C'est pourtant en opposition au gaullisme qu'il parvient à conquérir l'Elysée, en s'imposant d'abord à droite face à Jacques Chaban-Delmas, héritier revendiqué du général de Gaulle, puis en battant sur le fil, avec seulement un peu plus de 400 000 voix d'avance, le candidat socialiste François Mitterrand.
De nombreux analystes politiques avancèrent que la prestation de Giscard d'Estaing lors du débat télévisé de l'entre deux-tours lui a permis de remporter la victoire, grâce à la fameuse réplique "Vous n'avez pas le monopole du cœur" lancée à son adversaire qui l'attaquait sur la répartition des richesses.
Européen convaincu
Celui qui ambitionne de réunir "deux Français sur trois" derrière sa politique multiplie les réformes sociétales : abaissement de la majorité à 18 ans, légalisation de l'IVG ou création d'un secrétariat d'Etat à la Condition féminine, confié à la journaliste Françoise Giroud.

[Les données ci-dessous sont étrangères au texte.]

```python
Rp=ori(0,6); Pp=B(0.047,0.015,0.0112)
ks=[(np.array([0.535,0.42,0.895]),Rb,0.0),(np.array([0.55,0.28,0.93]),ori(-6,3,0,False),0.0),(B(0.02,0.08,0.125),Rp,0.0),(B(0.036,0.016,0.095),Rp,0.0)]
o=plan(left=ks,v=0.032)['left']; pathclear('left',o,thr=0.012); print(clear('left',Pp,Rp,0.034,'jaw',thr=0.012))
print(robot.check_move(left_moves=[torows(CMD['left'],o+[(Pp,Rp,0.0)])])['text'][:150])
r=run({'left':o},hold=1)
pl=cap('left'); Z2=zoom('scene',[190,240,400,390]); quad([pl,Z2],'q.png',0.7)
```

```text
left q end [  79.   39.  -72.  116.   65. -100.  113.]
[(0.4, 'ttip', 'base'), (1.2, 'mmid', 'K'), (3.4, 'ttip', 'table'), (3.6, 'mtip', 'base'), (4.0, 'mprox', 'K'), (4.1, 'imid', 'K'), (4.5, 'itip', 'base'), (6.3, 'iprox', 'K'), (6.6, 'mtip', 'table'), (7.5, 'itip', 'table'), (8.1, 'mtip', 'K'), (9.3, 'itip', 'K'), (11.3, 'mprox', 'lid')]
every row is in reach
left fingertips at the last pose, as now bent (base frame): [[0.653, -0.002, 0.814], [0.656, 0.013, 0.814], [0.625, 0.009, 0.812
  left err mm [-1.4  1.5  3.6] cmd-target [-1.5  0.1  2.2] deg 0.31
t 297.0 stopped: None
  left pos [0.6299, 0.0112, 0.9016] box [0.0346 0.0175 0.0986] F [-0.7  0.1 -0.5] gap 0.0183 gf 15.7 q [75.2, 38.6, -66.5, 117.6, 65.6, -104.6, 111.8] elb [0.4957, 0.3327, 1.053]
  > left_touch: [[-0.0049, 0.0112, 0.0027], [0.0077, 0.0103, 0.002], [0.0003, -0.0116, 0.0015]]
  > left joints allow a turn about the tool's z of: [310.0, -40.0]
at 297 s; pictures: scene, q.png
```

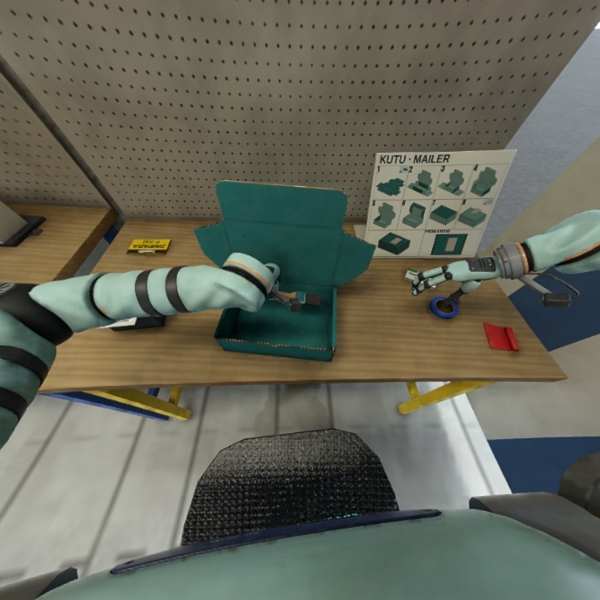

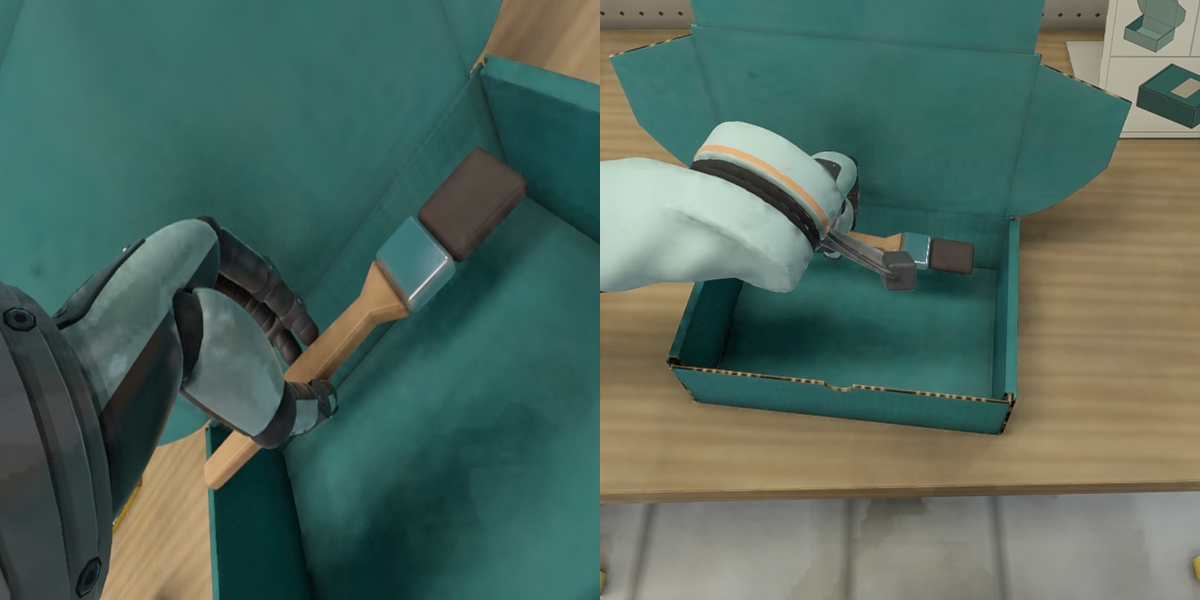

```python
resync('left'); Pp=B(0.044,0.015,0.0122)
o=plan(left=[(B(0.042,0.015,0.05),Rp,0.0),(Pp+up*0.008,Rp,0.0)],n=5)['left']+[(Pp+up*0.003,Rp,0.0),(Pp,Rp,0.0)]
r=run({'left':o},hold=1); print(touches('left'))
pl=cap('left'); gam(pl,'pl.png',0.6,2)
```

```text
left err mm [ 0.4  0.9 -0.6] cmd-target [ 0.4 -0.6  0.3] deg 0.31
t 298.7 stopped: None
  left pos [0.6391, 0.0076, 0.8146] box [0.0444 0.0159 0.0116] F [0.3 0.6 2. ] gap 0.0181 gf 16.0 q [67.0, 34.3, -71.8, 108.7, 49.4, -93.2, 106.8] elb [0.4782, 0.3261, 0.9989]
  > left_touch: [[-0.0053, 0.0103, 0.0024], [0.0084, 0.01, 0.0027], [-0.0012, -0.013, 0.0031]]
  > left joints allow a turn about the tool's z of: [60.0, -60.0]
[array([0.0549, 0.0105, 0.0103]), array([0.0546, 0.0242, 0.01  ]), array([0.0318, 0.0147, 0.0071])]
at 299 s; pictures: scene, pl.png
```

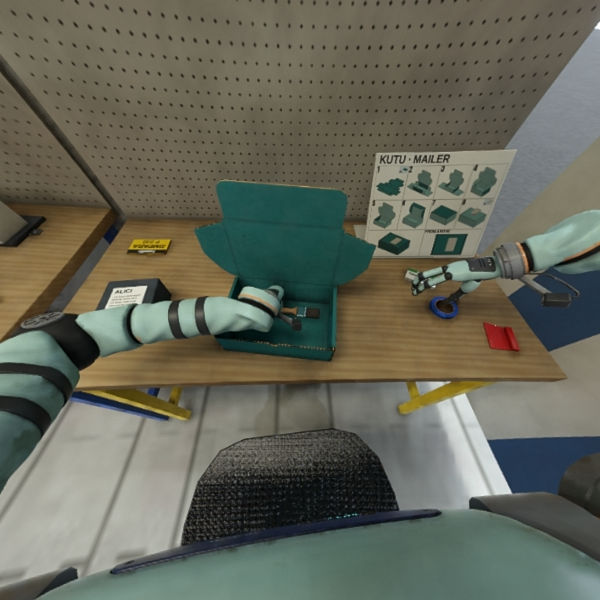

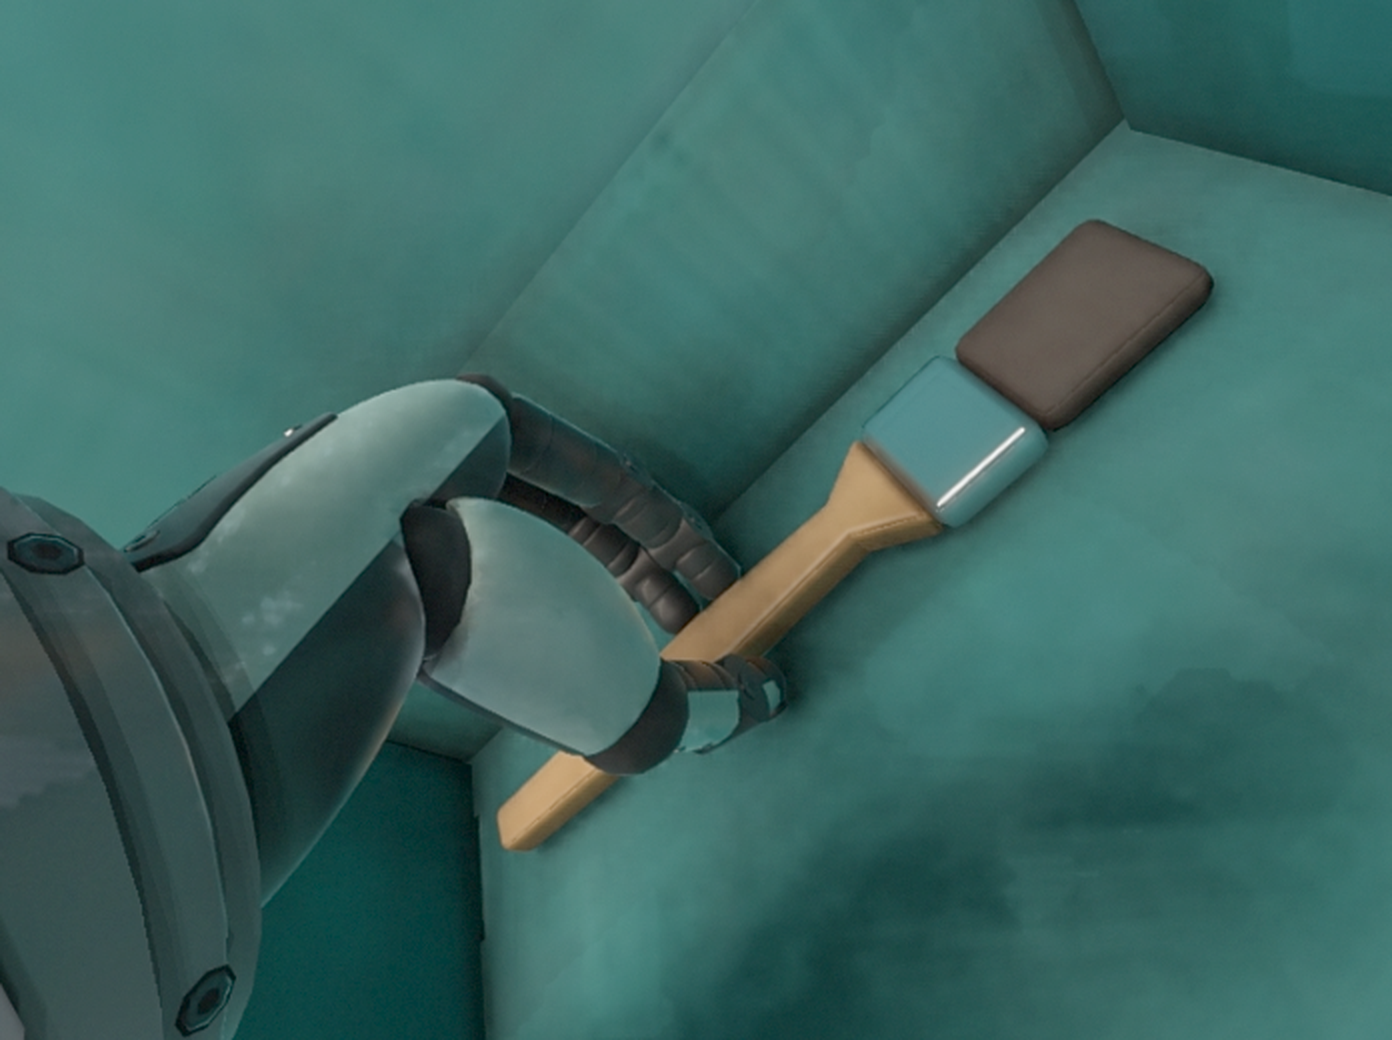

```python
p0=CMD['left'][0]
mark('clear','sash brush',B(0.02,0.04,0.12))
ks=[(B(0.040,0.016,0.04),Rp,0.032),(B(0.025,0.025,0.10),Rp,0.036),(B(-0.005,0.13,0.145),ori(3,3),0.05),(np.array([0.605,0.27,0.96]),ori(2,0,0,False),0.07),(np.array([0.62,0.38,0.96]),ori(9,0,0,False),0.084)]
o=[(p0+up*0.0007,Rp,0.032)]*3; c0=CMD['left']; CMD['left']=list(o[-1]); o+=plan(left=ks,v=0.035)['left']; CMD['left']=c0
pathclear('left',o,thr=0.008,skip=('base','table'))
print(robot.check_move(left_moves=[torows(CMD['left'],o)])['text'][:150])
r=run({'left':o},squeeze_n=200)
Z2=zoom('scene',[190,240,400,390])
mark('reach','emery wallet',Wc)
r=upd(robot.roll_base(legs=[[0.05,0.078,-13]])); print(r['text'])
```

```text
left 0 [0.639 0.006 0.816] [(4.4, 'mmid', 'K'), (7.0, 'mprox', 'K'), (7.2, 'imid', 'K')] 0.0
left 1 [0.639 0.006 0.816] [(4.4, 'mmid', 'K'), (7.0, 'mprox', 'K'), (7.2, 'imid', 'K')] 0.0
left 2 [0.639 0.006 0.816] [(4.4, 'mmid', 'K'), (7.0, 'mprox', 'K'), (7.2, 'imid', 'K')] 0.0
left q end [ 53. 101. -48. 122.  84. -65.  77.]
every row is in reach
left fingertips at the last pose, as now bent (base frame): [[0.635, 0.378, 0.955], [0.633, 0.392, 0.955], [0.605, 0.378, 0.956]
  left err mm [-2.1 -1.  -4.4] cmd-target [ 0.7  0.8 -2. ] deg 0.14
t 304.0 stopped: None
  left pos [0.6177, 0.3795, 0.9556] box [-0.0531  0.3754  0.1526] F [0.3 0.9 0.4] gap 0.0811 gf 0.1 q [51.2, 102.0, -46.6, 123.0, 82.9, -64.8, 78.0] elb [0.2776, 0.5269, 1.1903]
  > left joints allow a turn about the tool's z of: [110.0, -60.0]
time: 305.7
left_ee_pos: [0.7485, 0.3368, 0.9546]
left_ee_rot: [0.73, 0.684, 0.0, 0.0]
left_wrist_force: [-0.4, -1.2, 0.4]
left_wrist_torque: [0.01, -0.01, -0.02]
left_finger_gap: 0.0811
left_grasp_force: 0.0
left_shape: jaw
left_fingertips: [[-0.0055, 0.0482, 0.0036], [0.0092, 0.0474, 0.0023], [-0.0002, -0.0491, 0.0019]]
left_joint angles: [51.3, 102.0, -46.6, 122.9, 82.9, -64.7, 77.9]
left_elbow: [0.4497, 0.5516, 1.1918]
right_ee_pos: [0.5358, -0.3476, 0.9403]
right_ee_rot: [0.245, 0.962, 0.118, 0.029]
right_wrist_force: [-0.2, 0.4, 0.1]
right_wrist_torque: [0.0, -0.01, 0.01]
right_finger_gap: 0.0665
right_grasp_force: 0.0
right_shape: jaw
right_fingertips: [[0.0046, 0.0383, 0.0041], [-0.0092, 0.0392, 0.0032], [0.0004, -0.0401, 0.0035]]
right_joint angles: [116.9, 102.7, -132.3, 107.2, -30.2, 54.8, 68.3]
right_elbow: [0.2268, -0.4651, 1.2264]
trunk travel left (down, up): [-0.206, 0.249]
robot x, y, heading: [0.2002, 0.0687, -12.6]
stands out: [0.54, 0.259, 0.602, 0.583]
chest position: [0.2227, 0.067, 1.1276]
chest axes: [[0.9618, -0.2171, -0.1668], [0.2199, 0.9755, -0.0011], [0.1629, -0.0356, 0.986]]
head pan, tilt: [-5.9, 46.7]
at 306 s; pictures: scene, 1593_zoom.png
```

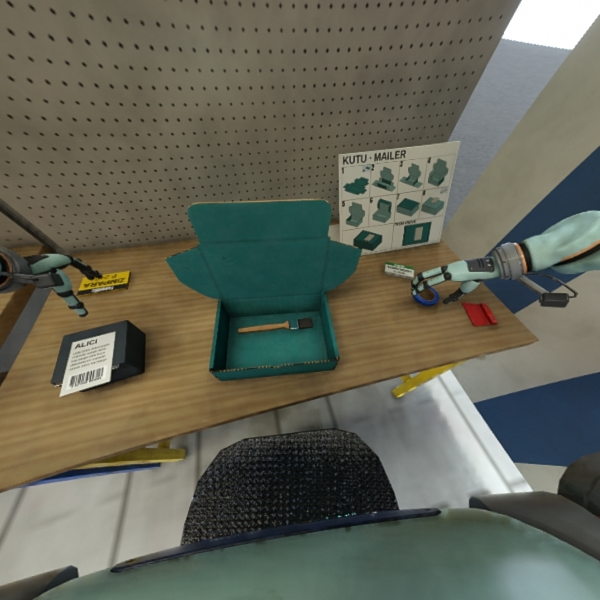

VGE, en rupture avec la pratique du pouvoir de ses prédécesseurs, a placé le modernité au centre de son action, en s’inspirant des techniques de marketing politique importées des États-Unis. Tout au long de sa carrière, il s'est s'est essayé, avec plus ou moins de succès, à de nombreux coups de communication, n'hésitant pas à ce mettre en scène, comme lorsque il participa en 1973 à une partie de football restée dans les annales.
Giscard impose donc un style nouveau, qui entend alléger la pompe présidentielle, au risque de nourrir les procès en démagogie lorsqu'il s'invite à dîner chez les Français ou à jouer de l'accordéon.
Mais c'est surtout la deuxième moitié de son septennat, plombée par la crise économique et sociale née des chocs pétroliers, et marquée par le soupçon des affaires - celle des "diamants de Bokassa" a entaché durablement son image - qui donne du souffle à ses contempteurs.
Le 10 mai 1981, il échoue finalement à se faire réélire président de la République, en s'inclinant sèchement face à François Mitterrand. "Je n'avais jamais imaginé la défaite", confiera-t-il plus tard.
Après son départ resté dans les mémoires - il lance un "Au revoir" et laisse une chaise vide lors d'une ultime allocution télévisée. Valéry Giscard d'Estaing, alors seul ex-président en vie, traverse une profonde dépression.
"Ce que je ressens, ce n'est pas de l'humiliation, mais quelque chose de plus sévère : la frustration de l'œuvre inachevée", écrit-il en 2006 dans "Le pouvoir et la vie".
Il redevient malgré tout l'un des leaders de la droite en dirigeant à nouveau son parti, l'UDF.
Mais, certain de la réélection de François Mitterrand, il ne concourt pas à la présidentielle de 1988. Sept ans plus tard, crédité de 2 % dans les études d'opinion, il renonce à nouveau. Peu de temps avant sa mort, il se disait pourtant persuadé que, s'il s'était présenté, il aurait gagné contre Balladur et Chirac.
A partir de la deuxième moitié des années 90, Giscard et le giscardisme disparaissent peu à peu du paysage politique.
L'ancien président de la France, européen convaincu, poursuit pourtant un ultime but : devenir président de l'Europe. En 2001, il prend la tête de la Convention pour l'Europe, chargée de rédiger une constitution européenne, qui sera rejetée par référendum (55 % de non).
L'ex-chef de l'Etat était toutefois parvenu à devenir "immortel" : en 2003, il s'était faire élire à l'Académie française.